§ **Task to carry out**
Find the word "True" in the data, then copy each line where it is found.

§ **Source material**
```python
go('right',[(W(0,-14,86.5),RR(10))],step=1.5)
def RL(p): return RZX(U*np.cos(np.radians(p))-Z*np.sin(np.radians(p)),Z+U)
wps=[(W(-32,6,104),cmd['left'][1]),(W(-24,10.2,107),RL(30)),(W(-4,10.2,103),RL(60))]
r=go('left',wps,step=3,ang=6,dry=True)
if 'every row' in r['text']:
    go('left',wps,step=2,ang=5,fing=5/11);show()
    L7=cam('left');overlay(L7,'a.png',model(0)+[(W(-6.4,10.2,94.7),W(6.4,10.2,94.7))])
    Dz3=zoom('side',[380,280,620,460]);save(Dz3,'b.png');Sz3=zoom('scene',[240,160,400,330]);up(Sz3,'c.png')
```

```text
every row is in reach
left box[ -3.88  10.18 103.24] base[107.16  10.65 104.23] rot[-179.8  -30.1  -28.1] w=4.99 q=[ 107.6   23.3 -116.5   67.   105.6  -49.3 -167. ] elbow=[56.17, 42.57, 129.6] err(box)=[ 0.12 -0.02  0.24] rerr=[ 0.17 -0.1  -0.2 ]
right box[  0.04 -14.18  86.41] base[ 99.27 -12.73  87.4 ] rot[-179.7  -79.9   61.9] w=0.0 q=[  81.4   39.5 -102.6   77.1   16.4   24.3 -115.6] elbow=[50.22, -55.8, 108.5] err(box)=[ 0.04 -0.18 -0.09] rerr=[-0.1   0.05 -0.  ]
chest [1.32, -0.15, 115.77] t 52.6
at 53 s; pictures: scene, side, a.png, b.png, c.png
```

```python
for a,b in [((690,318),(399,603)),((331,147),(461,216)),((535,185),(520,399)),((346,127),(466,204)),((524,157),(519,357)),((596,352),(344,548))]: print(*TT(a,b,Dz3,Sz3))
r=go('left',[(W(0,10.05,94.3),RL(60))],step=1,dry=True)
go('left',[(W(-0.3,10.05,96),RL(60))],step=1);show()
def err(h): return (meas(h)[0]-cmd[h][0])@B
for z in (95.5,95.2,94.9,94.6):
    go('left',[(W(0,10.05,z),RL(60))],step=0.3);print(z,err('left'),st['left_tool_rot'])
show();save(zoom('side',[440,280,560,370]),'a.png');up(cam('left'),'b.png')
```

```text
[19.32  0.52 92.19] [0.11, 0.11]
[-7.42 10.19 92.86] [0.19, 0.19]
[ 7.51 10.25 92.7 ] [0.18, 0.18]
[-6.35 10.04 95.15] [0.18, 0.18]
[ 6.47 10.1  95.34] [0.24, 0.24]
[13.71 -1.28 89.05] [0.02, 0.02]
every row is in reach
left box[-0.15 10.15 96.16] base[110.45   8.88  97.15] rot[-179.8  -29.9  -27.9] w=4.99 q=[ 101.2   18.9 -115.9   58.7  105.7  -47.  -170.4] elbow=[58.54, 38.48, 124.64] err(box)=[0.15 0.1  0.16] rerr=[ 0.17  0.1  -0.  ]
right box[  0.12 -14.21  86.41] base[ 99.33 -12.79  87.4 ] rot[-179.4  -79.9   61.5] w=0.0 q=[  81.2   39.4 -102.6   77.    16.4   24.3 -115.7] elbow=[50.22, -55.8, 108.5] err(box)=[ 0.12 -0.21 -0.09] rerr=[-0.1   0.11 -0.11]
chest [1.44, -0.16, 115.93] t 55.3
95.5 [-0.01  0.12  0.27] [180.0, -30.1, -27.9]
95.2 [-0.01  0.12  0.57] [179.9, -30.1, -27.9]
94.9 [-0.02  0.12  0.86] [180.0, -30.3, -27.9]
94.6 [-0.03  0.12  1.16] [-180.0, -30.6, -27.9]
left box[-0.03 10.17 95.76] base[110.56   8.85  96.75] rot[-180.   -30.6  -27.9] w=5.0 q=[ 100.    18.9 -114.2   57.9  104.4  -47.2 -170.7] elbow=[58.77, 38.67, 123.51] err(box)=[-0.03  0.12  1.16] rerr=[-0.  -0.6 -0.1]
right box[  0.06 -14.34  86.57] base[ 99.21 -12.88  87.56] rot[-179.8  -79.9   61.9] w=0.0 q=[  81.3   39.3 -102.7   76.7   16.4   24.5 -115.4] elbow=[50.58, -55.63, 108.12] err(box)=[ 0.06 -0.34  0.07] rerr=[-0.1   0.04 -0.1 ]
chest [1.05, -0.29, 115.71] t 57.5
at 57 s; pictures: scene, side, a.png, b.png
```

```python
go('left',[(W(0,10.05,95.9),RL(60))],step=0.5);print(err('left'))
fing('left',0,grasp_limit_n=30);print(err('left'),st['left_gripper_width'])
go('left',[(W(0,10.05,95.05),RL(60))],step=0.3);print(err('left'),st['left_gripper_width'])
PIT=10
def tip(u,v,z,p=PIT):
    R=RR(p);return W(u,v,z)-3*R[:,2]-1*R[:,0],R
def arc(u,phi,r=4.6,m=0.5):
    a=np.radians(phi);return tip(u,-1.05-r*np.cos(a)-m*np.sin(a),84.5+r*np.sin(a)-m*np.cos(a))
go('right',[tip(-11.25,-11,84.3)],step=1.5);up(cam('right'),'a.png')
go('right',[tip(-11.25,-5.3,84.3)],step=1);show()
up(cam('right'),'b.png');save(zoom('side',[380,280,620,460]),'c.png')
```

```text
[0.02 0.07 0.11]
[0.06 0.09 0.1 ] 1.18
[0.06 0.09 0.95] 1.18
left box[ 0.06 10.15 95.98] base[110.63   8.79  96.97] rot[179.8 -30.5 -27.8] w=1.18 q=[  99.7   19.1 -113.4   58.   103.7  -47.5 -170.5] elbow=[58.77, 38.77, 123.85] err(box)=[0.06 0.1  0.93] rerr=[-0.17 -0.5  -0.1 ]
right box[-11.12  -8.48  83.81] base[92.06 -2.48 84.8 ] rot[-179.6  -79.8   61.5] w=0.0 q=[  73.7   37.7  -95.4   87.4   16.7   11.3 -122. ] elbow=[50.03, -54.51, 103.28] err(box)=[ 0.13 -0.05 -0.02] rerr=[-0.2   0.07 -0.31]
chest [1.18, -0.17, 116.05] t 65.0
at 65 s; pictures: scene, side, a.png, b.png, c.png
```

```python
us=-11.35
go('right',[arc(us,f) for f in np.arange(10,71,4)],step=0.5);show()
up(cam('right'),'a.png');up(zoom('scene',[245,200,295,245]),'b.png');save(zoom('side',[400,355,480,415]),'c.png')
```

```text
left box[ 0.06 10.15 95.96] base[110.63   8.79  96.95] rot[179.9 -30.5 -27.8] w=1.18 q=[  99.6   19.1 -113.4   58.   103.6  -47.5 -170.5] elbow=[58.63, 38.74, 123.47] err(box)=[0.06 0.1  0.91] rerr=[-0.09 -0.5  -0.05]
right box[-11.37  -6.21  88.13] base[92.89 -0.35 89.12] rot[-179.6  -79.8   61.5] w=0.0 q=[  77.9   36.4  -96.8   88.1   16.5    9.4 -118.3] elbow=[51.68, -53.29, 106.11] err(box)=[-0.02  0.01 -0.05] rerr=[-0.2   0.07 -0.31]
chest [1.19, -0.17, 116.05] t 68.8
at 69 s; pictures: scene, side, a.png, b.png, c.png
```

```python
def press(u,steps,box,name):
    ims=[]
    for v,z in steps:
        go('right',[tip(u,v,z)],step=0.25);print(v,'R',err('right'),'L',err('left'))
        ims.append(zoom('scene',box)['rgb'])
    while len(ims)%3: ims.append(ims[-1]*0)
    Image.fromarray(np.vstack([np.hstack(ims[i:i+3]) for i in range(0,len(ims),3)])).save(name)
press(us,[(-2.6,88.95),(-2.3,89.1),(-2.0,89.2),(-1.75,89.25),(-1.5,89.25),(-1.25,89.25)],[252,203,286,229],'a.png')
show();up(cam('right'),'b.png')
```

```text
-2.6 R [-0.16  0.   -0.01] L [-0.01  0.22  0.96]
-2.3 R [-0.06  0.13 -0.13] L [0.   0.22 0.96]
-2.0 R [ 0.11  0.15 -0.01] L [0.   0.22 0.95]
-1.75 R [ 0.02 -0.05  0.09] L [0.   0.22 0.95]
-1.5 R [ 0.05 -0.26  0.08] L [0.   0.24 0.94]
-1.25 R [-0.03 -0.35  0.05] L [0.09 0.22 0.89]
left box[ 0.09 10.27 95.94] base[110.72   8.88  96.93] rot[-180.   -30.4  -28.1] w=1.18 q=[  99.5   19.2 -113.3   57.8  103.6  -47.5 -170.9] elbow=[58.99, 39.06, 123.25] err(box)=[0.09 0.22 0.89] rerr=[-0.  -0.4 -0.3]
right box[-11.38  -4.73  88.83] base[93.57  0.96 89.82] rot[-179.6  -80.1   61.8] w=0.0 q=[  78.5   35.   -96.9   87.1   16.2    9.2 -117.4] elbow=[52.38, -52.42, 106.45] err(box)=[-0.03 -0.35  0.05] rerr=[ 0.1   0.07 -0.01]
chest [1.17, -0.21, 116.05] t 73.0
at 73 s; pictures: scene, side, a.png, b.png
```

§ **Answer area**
r=go('left',wps,step=3,ang=6,dry=True)
r=go('left',[(W(0,10.05,94.3),RL(60))],step=1,dry=True)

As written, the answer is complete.